Monday, 13 September 2010

Ice Breakers and Heartbreakers

Being a mother can be kind of an ice-breaker; it gives you virtual carte blanche to chat to complete strangers in the park, at softplay centres, in cafes, in supermarket queues. It starts with a sympathetic, knowing look and quickly moves on to "Ooooh, you've got your hands full haven't you?" or "Isn't he adorable! How old?" - or, if you're the sort of person who used to go all the way on a first date: "When the hell is this bloody place going to get a booze license sorted out?" 

It's nice, mostly. In a day where the main people to benefit from my wit and sparkle (it's there after a few coffees, honest. For, like, a good half hour at least) are my three children, the eldest of whom is a tender 4 years old, it can be refreshing to exchange a few banal pleasantries with someone from my own age group. 

But even that can get a little dull (I mean, it's just more 'kids, kids, kids' isn't it?) - not to mention weird. I can't tell you how many times I've parted ways with a new acquaintance only to think: hang on. You tried for 16 months to conceive your child, eventually managed it by only ever having sex under the light of a full moon, and only in the missionary position with a spot of recumbent cycling afterwards, you tore horribly during labour and needed 38 stitches which was such a shock because you'd been faithfully listening to your hypnobirthing CD every night ... but, um, sorry, I don't actually think you told me your name

And anyway, I've got enough problems of my own without hearing about yours. Sheesh. Can't we talk something a little more superficial? 

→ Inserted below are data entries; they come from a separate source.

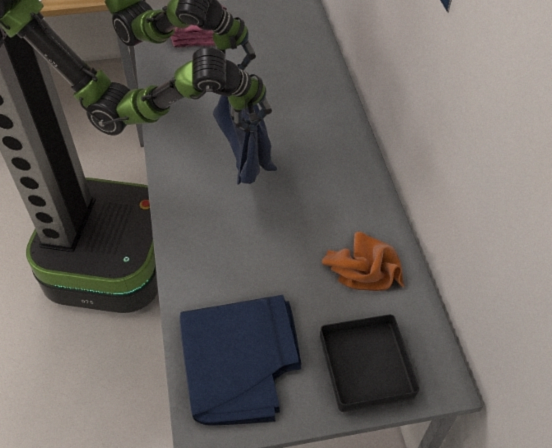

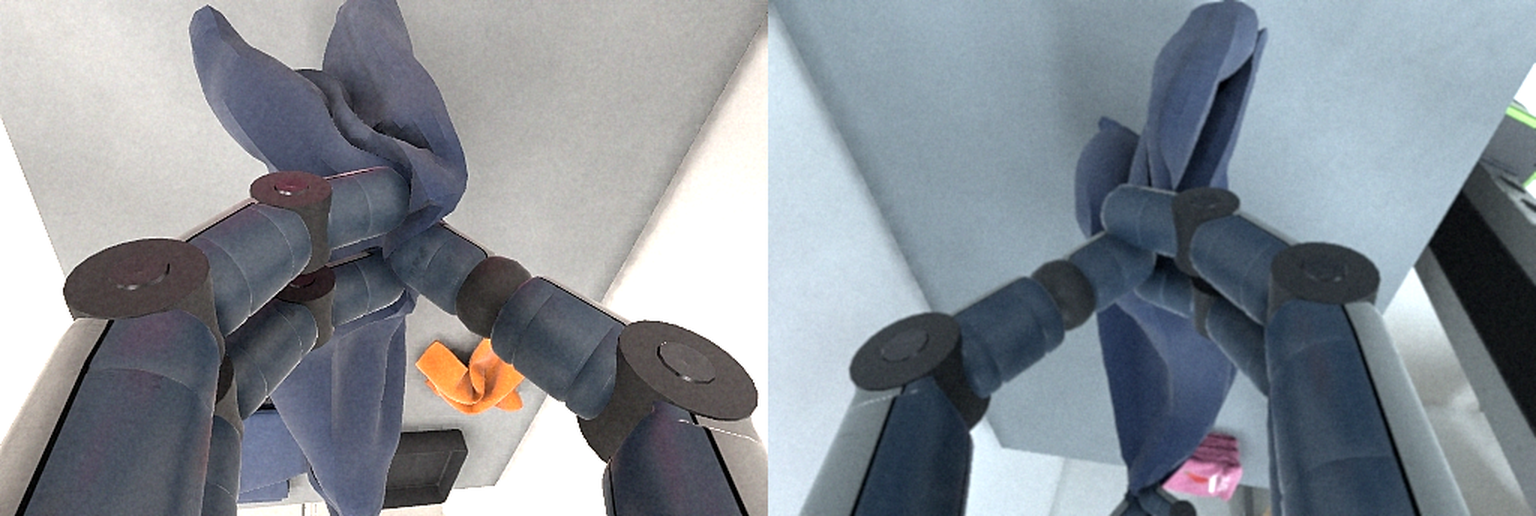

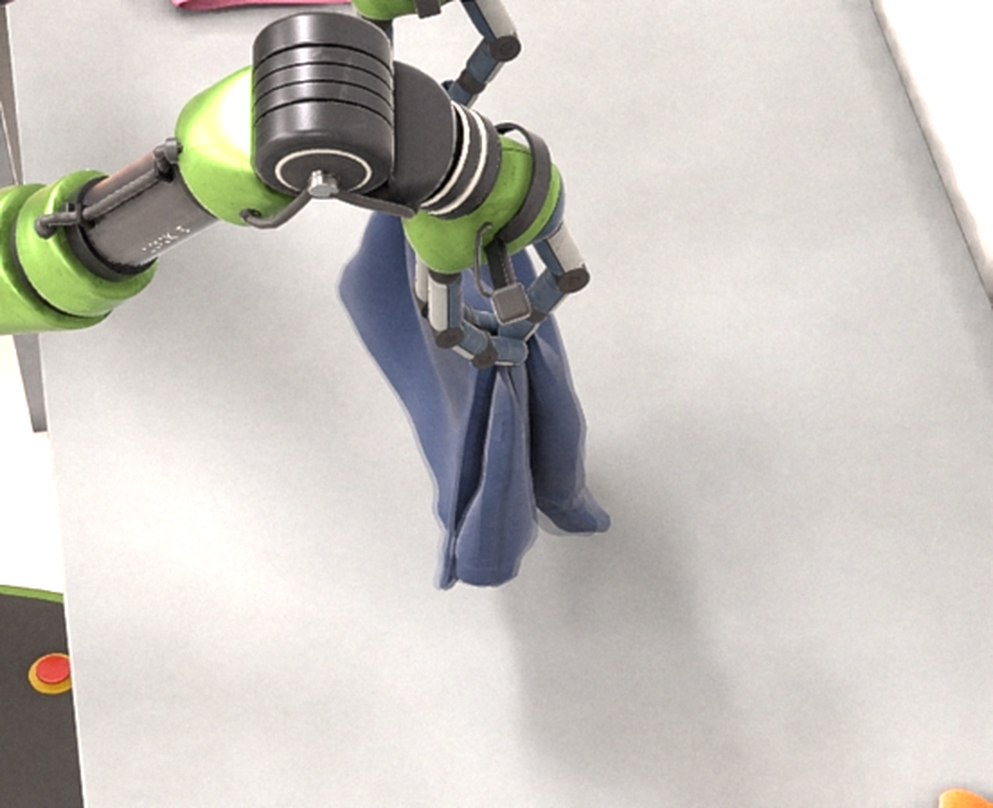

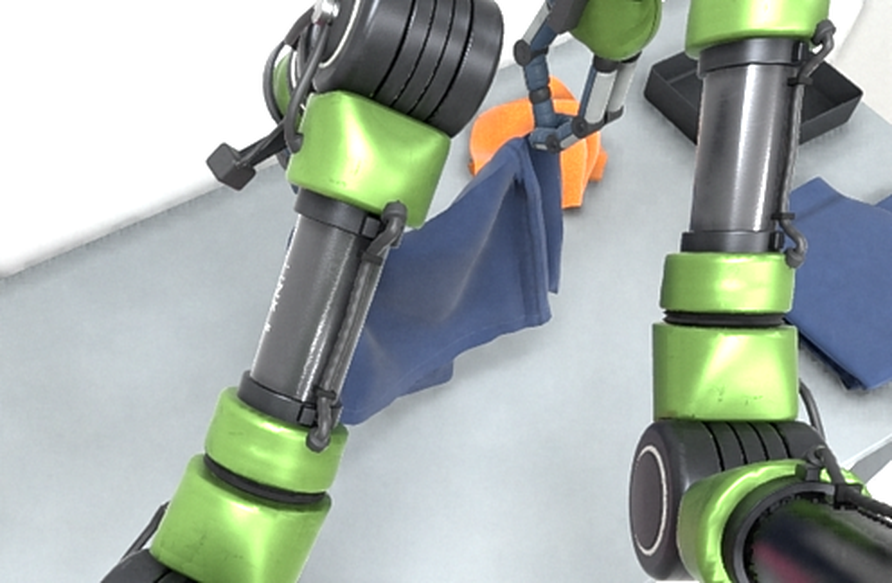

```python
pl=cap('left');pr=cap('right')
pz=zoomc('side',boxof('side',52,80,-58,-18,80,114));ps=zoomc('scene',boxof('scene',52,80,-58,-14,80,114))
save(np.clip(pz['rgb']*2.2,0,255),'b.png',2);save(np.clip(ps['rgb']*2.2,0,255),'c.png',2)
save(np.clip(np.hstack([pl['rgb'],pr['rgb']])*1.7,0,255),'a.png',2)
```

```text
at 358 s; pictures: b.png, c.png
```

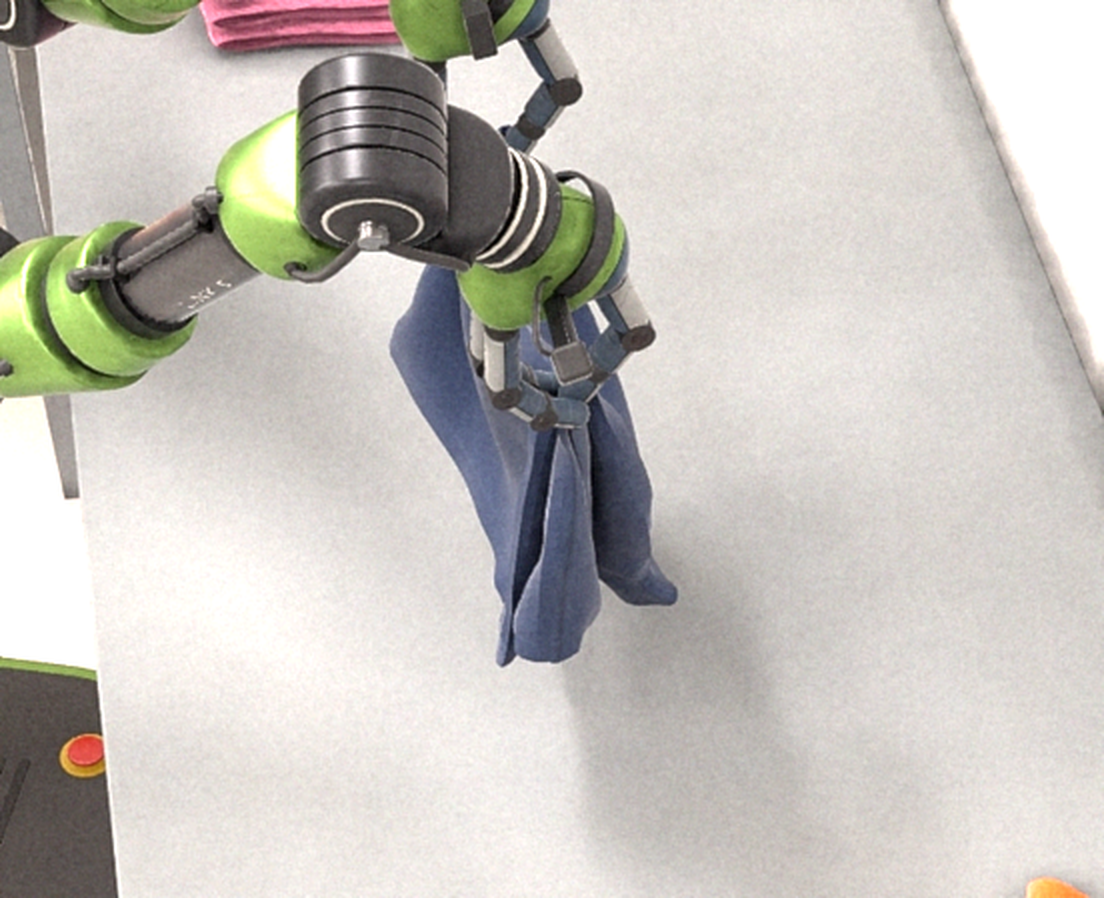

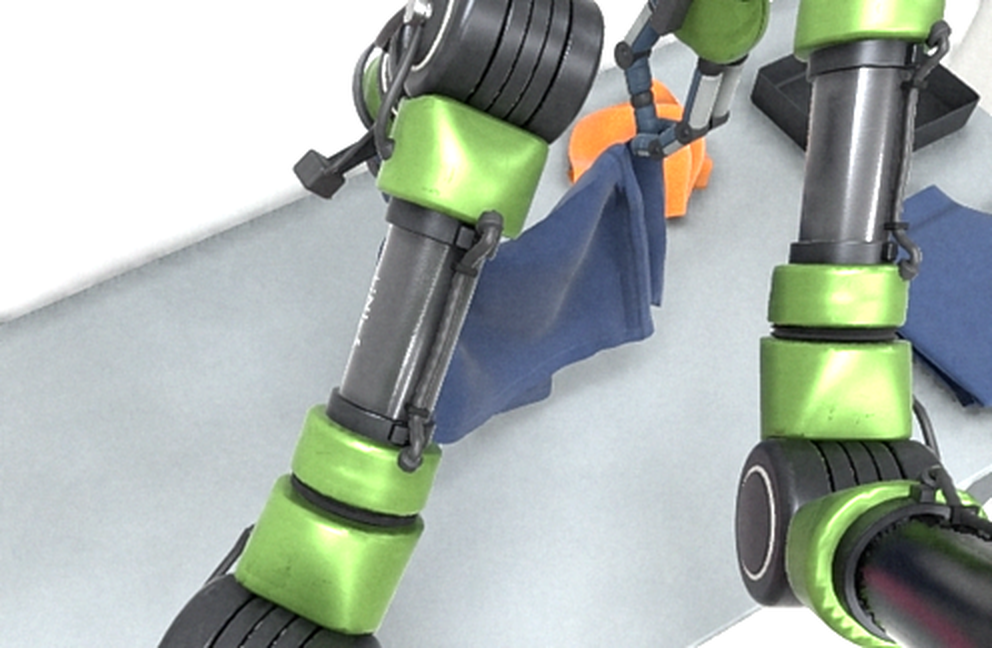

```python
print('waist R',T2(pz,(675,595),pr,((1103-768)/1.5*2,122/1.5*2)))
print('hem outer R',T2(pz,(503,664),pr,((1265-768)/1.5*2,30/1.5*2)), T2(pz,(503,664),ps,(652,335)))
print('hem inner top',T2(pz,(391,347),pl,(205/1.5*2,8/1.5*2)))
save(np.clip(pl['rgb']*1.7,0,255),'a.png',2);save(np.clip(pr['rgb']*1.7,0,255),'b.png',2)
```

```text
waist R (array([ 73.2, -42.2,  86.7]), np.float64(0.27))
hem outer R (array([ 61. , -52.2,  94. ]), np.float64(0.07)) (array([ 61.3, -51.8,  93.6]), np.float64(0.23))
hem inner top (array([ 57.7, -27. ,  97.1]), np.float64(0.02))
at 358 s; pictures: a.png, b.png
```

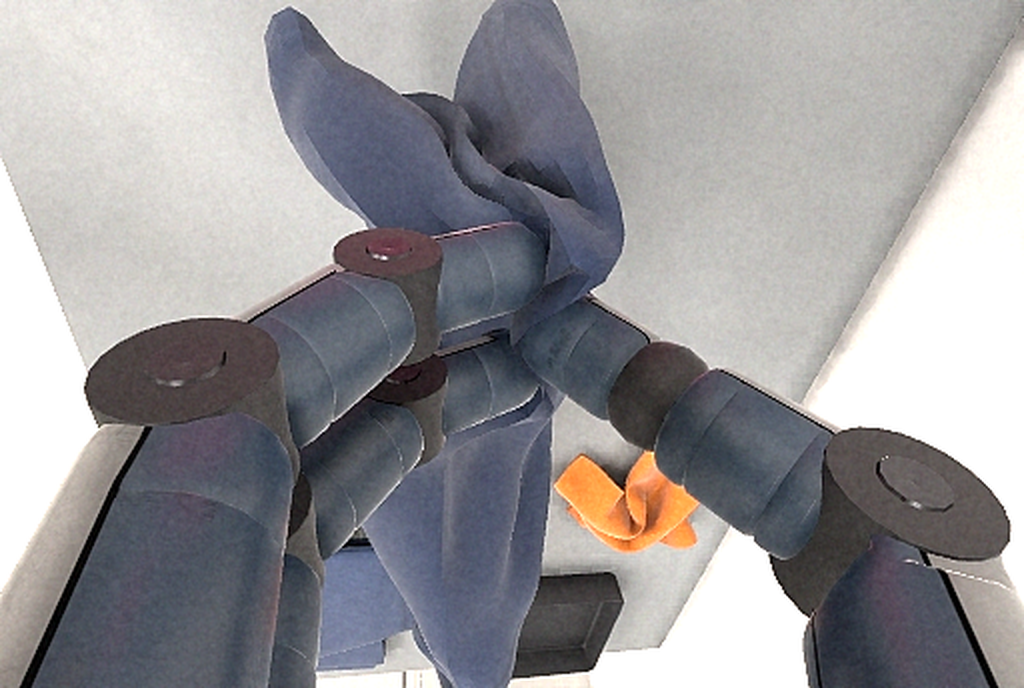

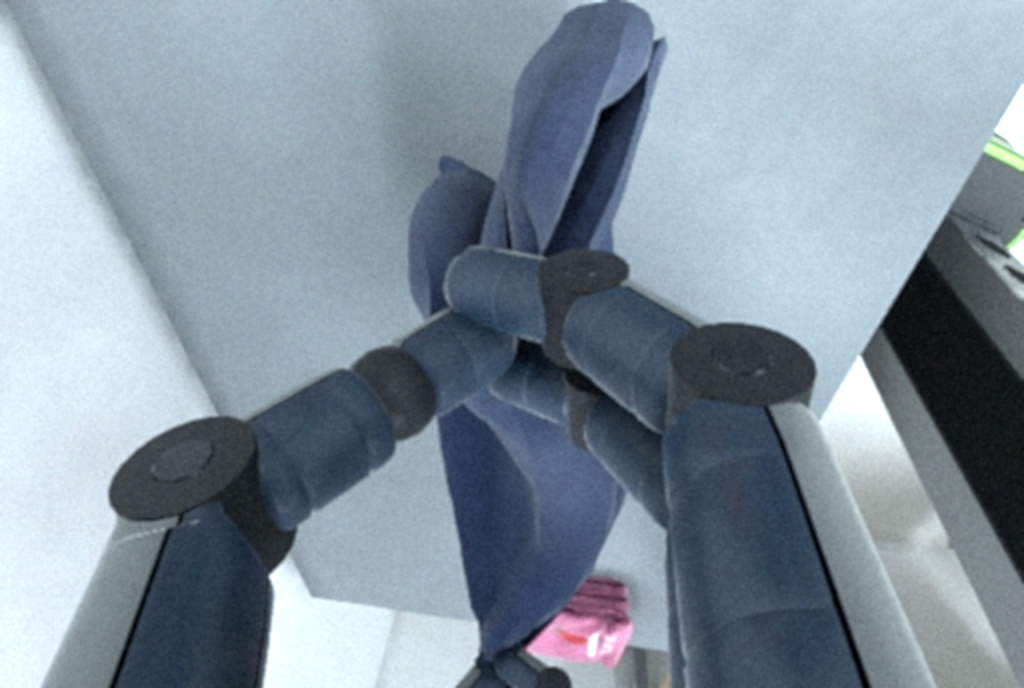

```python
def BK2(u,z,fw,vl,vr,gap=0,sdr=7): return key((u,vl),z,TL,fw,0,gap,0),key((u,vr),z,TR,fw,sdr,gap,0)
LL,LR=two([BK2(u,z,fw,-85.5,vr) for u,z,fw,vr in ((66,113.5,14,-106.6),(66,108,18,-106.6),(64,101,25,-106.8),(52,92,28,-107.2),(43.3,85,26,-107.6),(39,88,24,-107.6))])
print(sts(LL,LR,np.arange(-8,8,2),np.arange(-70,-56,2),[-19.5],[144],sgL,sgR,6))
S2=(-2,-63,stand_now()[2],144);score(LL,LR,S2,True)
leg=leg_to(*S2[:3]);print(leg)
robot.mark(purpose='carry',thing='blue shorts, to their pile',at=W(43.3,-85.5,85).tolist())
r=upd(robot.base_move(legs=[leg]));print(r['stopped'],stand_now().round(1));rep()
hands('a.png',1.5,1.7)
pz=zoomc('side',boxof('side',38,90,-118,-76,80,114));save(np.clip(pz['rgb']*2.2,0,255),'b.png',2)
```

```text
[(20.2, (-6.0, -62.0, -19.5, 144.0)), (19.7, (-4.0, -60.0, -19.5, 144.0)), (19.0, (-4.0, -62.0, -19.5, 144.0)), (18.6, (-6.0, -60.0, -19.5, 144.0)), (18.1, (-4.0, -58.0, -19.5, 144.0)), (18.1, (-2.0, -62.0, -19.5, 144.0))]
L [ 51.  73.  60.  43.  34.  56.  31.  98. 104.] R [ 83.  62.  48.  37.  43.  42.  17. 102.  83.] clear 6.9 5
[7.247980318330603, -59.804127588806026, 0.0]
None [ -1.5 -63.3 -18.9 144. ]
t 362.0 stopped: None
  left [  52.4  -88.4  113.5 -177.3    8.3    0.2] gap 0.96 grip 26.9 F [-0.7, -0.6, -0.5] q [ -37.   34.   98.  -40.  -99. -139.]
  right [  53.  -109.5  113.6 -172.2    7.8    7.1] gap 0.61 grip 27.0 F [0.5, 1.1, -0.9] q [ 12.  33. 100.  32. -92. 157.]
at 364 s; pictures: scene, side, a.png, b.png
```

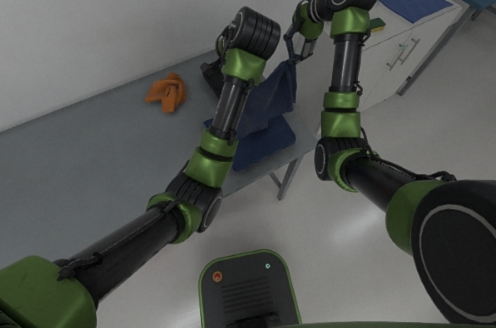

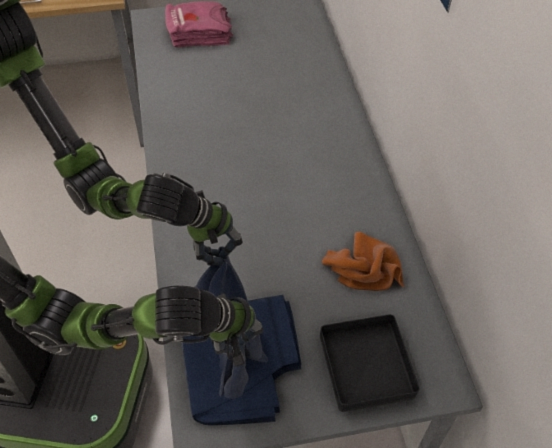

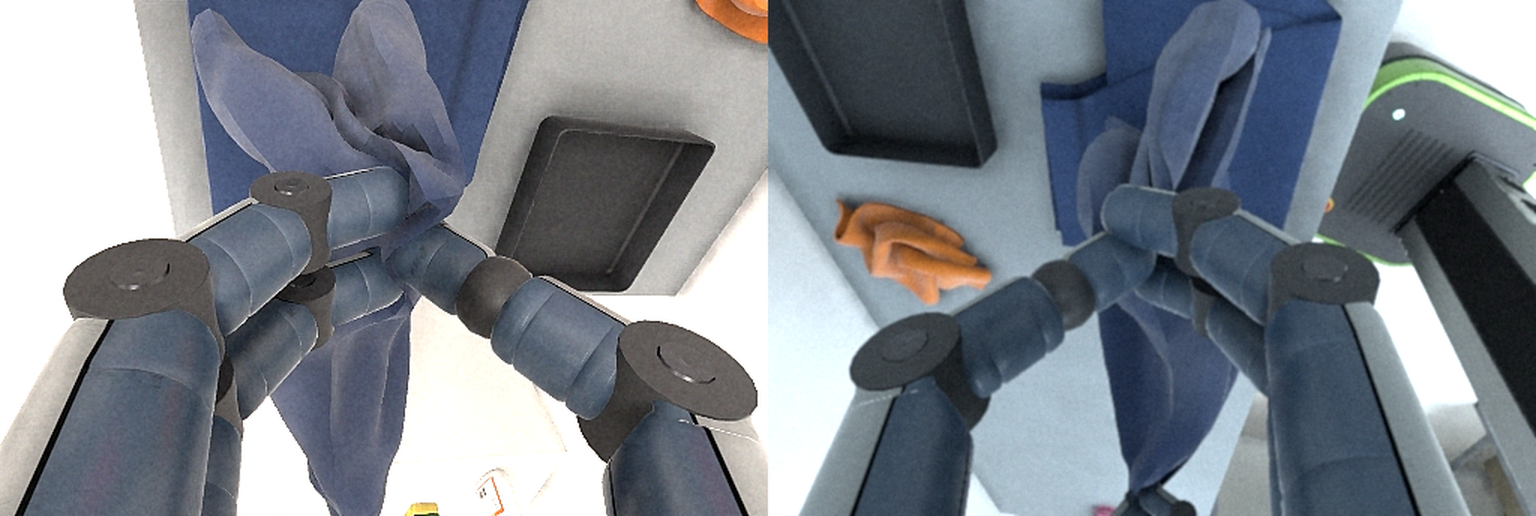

So with the confidence born of 4 years of chatting with complete strangers, I make it a habit, these days, to always, always tell someone that I think they look ace, if in fact they do. "I love that dress", "Where did you get your skirt?" - so innocuous, but they love the compliment, and I love the chance to talk about something that doesn't involve the fertility-enhancing properties of bull semen. 

There was a gorgeous girl at one of the playgrounds in Italy last week. She looked amazing in clothes that weren't my style, and would never have suited me, but any chance to speak not only fashion but also in Italian is not to be sniffed at. I approached her and falteringly said, gesturing at her outfit "Mi piace molto il suo stilo." She looked stunned, and then delighted. "Io??" she said. And there followed a conversation as fashioncentric as my limited Italian would allow, including what we'd read and seen in the latest Elle. 

I wasn't expecting to make a new Fashion Friend in Starbucks the other day: it wasn't that kind of day. My new iPhone, needed after The Bub threw the old one on the floor after a 4-hour wait at Pisa airport (and who could blame him? Bloody Ryanair) wasn't in stock and we'd just had a fairly disastrous nappy changing incident. I was pretty much desperate for that triple shot soy capp. But when a girl walked in, all 6 feet, 8 stone and 19 years of her, wearing the faux fur gilet that I'd bought at Zara just a few weeks ago, I felt my mood brighten. She was wearing it exactly as I planned to - with skinny jeans and high lace-up suedy boots in a shade of camel. Except that, since she was clearly an aspiring supermoggle, she looked a million bucks. Clearly the baristas, forgetting my triple shot soy capp in the lunge to serve her, thought so too. 

I smile. "I bought that gilet the other day. I was going to save it until the weather got colder but it looks so great on you that I think you may have ruined it for me now." 

She looks me up and down. Smiles, but not in a friendly way. Raises one eyebrow. "Oh? Sorry about that." 

She takes her coffee and goes, leaving smitten baristas in puddles on the floor. I suddenly see myself the way she must see me - no supermoggle, not even supermum, just a frazzled 37 year old with no make up, unkempt hair, grey skinnies and a black sweater, balancing a baby and sporting a broken iPhone. I can't help but laugh: I should be miffed but actually she has made my day. 

A few nights later I accept that autumn is happening, whether I like it or not, and wear the gilet, complete with indigo skinines and camel boots, out to dinner with The Bearded One. As we leave the restaurant, a lady accosts me. She is possibly about my mum's age, wearing an ugly floral dress and a jacket that doesn't look good with it at all. 

"I love your coat! where did you get it?" she asks. 

Instantly, I am transported to a state of teenage petulance, a flashback to my mum expressing approval for an outfit choice or new purchase - if she likes it then it's going straight on the bonfire!! And then I remember the Supermoggle. 

"Thank you! It's from Zara. It was only about £40." I smile at her. "You should get one. I bet it would look great on you."